Some Republicans critical to the deal’s success have more recently started raising concerns about the IRS plan, prompting lawmakers to search for other alternatives that could still pay for all the proposed spending.

Figuring out how to finance a major spending plan is set to be a central challenge as Democrats move forward with the $3.5 trillion package. Republicans have attacked the plan both for its large-scale spending and tax increases, saying they would fuel inflation, likely expand the federal deficit and harm the economy.

Senate Majority Leader Chuck Schumer (D., N.Y.) has said he wants all 50 Democrats to reach an agreement on the outline by Wednesday. Mr. Warner was in touch with other centrist Democrats about the $3.5 trillion figure during the talks.

“And you know just because I got to a certain number doesn’t mean they will,” Mr. Warner said of the other centrist Democrats. “But I think they’ll give me a chance to make my case why I think this is the moment, this is the need, and these are the initiatives.”

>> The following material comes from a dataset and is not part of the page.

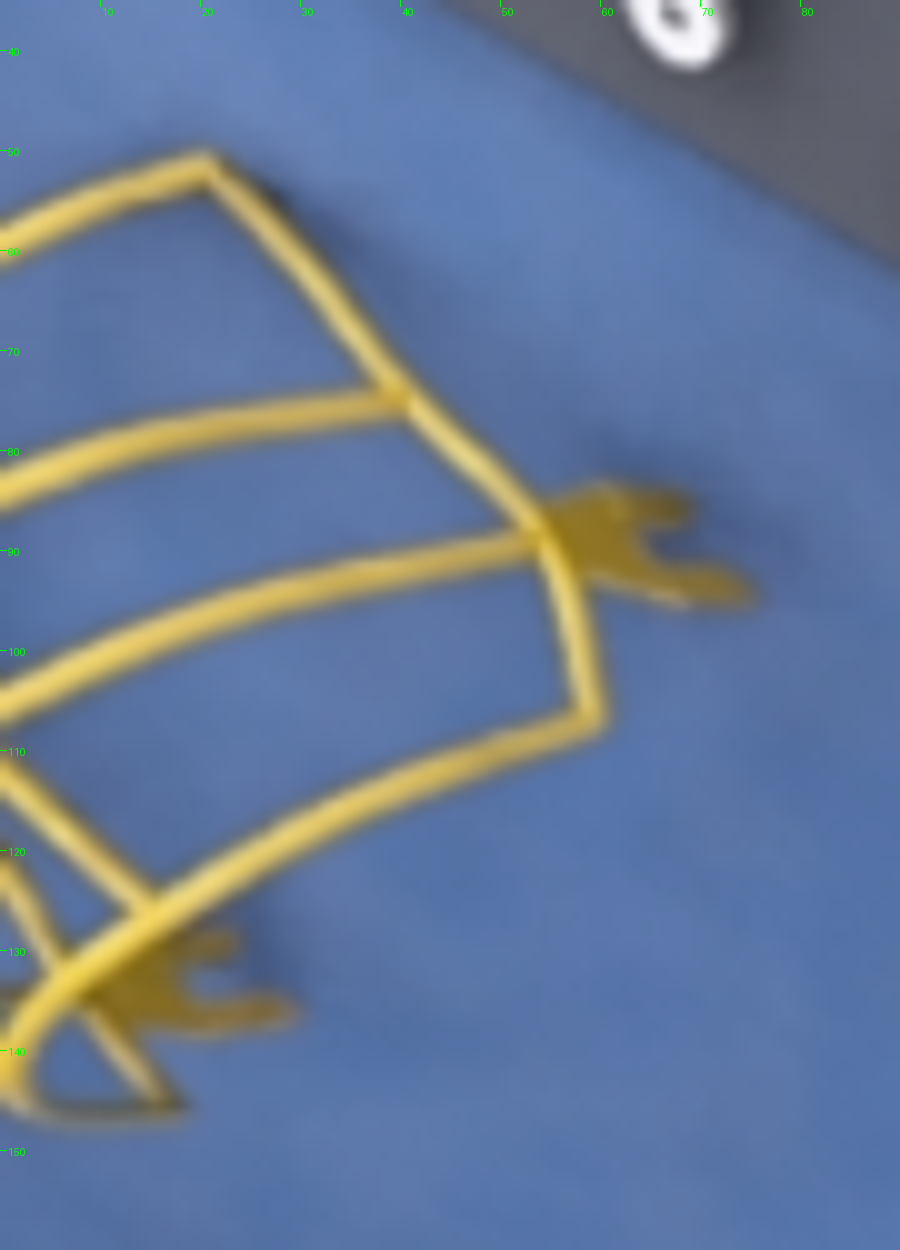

Like some other Democrats, Mr. Warner favors a 25% corporate tax rate, an increase from the current 21% but below the White House’s proposed increase to 28%. The White House is also seeking to raise the top capital gains rate to 39.6% from 20% and uniformly apply an additional 3.8% surtax to bring it to a total 43.4%. Mr. Warner said he supports a 28% top capital gains rate and has reservations about Mr. Biden’s plan to tax unrealized gains at death.

Those will be among the many areas, including how to design the various healthcare provisions in the package, where Mr. Warner expects Democrats to have sharp disagreements as they write the specifics of the package.

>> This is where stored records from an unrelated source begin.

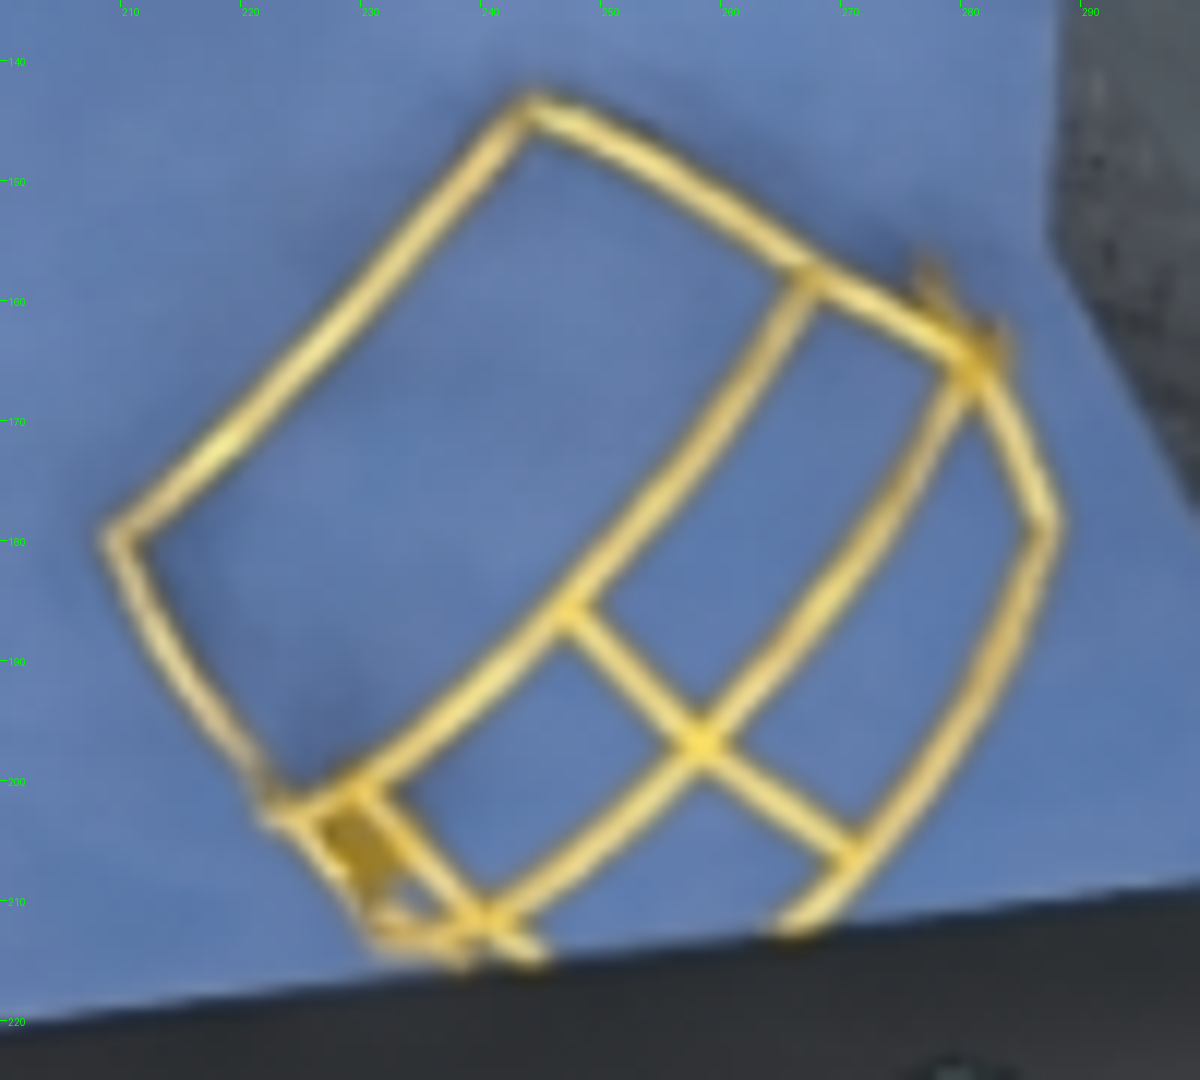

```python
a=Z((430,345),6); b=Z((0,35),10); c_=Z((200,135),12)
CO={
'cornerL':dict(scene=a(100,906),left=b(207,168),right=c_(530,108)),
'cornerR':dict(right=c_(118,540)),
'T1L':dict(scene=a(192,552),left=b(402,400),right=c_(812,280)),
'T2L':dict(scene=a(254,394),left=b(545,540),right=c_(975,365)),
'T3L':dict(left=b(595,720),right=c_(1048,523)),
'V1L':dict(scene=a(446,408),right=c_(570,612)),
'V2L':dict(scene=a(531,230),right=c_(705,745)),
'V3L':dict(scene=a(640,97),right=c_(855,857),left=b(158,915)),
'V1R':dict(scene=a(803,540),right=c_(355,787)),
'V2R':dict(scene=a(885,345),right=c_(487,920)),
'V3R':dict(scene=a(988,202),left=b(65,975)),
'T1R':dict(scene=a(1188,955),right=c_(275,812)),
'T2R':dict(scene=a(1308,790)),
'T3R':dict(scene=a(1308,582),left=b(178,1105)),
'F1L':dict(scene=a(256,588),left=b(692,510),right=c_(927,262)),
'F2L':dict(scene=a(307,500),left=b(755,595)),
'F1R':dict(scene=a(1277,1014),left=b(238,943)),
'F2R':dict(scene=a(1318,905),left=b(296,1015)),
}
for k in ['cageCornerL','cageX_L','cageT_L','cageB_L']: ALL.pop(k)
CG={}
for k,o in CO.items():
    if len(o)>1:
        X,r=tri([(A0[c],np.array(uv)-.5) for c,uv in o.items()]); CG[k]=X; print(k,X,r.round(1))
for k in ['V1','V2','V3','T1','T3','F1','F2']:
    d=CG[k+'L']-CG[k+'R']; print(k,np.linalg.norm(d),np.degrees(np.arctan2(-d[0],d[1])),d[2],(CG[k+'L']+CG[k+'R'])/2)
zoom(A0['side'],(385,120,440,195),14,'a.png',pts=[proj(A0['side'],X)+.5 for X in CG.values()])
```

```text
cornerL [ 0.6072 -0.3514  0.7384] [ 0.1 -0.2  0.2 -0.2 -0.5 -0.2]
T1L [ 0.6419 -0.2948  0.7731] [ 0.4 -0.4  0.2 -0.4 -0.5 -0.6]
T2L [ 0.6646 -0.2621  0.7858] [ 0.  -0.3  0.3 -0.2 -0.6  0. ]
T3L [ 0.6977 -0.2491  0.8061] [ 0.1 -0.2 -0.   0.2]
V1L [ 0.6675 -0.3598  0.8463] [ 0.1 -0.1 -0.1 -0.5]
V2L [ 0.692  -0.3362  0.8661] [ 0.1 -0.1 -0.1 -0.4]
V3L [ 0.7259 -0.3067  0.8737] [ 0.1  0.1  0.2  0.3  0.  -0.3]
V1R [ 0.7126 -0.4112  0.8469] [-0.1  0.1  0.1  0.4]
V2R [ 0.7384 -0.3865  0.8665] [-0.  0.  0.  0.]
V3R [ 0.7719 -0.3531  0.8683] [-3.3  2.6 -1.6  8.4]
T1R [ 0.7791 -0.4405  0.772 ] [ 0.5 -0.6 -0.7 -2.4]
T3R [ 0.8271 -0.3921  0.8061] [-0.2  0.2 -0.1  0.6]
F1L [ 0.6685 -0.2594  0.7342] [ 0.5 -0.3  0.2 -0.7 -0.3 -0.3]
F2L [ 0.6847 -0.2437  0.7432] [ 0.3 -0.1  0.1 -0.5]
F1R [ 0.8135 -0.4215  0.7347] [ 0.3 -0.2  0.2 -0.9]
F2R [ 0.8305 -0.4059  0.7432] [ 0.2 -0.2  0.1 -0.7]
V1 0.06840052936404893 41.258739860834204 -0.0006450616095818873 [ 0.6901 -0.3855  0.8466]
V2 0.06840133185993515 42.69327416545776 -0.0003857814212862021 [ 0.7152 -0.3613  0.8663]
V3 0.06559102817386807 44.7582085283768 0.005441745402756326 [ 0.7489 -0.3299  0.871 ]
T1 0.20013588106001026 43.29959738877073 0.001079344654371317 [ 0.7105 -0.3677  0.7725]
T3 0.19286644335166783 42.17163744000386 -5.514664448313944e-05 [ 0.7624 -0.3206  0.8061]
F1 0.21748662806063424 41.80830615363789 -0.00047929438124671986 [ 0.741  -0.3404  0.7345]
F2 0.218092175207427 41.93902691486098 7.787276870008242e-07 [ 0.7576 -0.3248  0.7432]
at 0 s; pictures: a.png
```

Mr. Warner, who is also the chairman of the Senate Intelligence Committee, is confident that consistent contact and communication with his colleagues will ultimately be enough to resolve those differences. An oenophile, Mr. Warner provided wine to Senate Democrats on the Budget Committee on Tuesday night as they reached their $3.5 trillion agreement.

He later emerged from the closed-door meeting to announce the deal alongside Mr. Schumer and Sen. Bernie Sanders (I., Vt.), the latest step in the long climb that the $3.5 trillion deal and the infrastructure effort face.

“None of these things ever happen on a straight line,” Mr. Warner said. “I’ve never been in one of these deals that didn’t have hiccups, or near-death experiences.”